Já a Unesco recomenda que o uso da IA na educação seja orientado por uma abordagem centrada no ser humano. “A organização tem destacado a importância de medir não apenas o uso da tecnologia em seus indicadores, que estão em fase de consolidação, mas também seus efeitos sobre a equidade, a inclusão e a qualidade educacional”, reforça Rebeca Otero, coordenadora de Educação da Unesco no Brasil.

CULTIVANDO BONS EXEMPLOS 

Experiências internacionais ajudam a mostrar caminhos. A Finlândia é referência na formação docente e uso ético da IA. A Coreia do Sul integra a tecnologia em plataformas nacionais de aprendizagem. A China aposta na personalização em larga escala. O Uruguai, com o Plano Ceibal, comprova que políticas públicas bem estruturadas podem promover inclusão digital com equidade. 

No Brasil, há iniciativas premiadas. A ETEC Profa. Maria Cristina Medeiros, sob orientação da professora Cintia Pinho, já conquistou reconhecimento em feiras científicas, mostrando que a IA pode ir além do apoio escolar e fomentar soluções inovadoras. 

“Os resultados começaram a aparecer entre 2022 e 2023, quando passamos a participar de feiras científicas. Em 2023, fomos campeões mundiais na categoria de menores de 18 anos no IA Festival e apresentamos o projeto na Califórnia, tudo custeado pela Intel. Em 2024, ganhamos o mesmo Festival na América Latina. Esses resultados trouxeram ainda mais interesse e um engajamento gigantesco dos estudantes de nossa unidade. Hoje na Etec, a IA é vista não apenas como uma ferramenta par atividades escolares, mas também como um meio de criar produtos e soluções inovadoras”, enfatizou Cintia.

Estudantes participantes de um projeto com IA no Colégio Santa Catarina

O mesmo aconteceu no Colégio Santa Catarina da rede Santa Catarina em São Paulo. A IA se tornou forte aliada na aprendizagem. Segundo Renato da Silva Rocha, líder da comissão ASG – E e tecnologia educacional da rede, a adoção da IA no colégio contribuiu para personalizar a aprendizagem a ponto de criarem um projeto de visão computacional e sustentabilidade.

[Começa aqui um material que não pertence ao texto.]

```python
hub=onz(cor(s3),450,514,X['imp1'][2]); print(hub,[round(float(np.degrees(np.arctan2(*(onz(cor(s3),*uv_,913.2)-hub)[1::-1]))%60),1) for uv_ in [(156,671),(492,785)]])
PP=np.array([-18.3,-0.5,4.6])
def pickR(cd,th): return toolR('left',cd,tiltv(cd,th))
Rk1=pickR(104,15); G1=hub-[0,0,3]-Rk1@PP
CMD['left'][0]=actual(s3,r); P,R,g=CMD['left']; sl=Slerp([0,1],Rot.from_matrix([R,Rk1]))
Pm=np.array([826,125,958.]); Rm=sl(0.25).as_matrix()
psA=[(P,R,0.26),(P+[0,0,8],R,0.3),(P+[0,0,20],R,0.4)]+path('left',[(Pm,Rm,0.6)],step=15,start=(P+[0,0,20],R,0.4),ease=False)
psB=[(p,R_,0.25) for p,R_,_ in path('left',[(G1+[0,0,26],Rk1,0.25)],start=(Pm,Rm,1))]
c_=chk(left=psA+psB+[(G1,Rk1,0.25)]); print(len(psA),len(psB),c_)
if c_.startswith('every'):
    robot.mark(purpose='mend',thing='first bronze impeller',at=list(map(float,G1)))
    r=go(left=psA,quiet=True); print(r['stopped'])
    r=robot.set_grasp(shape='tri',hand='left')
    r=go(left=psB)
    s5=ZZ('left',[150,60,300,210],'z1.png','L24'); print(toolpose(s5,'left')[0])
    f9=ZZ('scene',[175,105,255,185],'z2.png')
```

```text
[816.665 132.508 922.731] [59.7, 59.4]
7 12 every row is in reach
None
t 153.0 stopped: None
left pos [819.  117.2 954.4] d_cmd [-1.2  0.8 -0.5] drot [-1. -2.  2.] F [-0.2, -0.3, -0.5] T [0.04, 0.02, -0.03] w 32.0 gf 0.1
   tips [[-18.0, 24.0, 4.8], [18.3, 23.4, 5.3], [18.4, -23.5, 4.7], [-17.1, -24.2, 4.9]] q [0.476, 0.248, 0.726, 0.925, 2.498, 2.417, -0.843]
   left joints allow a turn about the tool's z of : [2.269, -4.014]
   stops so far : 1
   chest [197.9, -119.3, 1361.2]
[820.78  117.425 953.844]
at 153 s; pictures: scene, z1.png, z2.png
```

“No âmbito dos projetos interdisciplinares, os estudantes do 3º ano do Ensino Médio estão desenvolvendo “Lixeiras Inteligentes” com o uso de visão computacional e microcontroladores. As lixeiras são capazes de identificar e classificar resíduos automaticamente, promovendo os princípios de ESG (Ambiental, Social e Governança), indo de encontro com nosso programa de sustentabilidade ASG+E. A IA não é apenas uma ferramenta tecnológica, mas um catalisador de transformação pedagógica. ”, acentua Renato Rocha.

O CAMINHO PARA UMA EDUCAÇÃO EQUILIBRADA 

A jornada da Inteligência Artificial nas salas de aula brasileiras é marcada por promessas e desafios. Para que se torne uma aliada, de fato, na construção de um futuro educacional mais equitativo, o debate sobre sua implementação precisa ser contínuo. 

O professor Pagotto resume: “Sem dúvidas, a IA será naturalizada em nossas vidas no futuro, como aconteceu com a internet. A questão é garantir que isso ocorra da melhor forma possível”. 

ALGUMAS FERRAMENTAS DE IA NA EDUCAÇÃO 

Avamec (MEC) 
https://avamec.mec.gov.br
Oferece cursos autoinstrucionais a professores e ao público em geral, como: 
– Formação para Professores em Inteligência Artificial; 
Gerazine: IA generativa na curadoria e criação de recursos digitais; 
– IA generativa na educação; 
– IA na prática docente; 
– IA: uso criativo para transformar a aprendizagem; 
– Inteligência Artificial na Educação – fundamentos; 
– Metodologias, tecnologias digitais e IA. 

Unesco 
https://www.unesco.org
Promove webinars mensais sobre aprendizagem digital e supervisão de plataformas nacionais de ensino. 

Centro Paula Souza 
https://sead.cps.sp.gov.br
Disponibiliza curso gratuito de aperfeiçoamento profissional em Inteligência Artificial.